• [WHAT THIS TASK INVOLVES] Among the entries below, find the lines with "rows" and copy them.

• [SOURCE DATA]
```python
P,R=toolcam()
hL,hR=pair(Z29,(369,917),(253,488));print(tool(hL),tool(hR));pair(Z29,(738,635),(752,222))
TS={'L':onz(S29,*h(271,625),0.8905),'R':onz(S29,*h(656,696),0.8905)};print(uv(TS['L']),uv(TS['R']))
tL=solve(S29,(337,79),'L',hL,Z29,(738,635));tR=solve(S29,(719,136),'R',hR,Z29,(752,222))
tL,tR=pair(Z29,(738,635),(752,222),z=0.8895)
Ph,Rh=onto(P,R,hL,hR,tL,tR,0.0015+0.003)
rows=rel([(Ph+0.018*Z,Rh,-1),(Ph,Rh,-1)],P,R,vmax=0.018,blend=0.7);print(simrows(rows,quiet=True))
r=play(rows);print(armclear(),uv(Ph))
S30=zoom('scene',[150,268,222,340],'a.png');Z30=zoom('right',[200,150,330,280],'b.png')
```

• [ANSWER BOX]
rows=rel([(Ph+0.018*Z,Rh,-1),(Ph,Rh,-1)],P,R,vmax=0.018,blend=0.7);print(simrows(rows,quiet=True))
r=play(rows);print(armclear(),uv(Ph))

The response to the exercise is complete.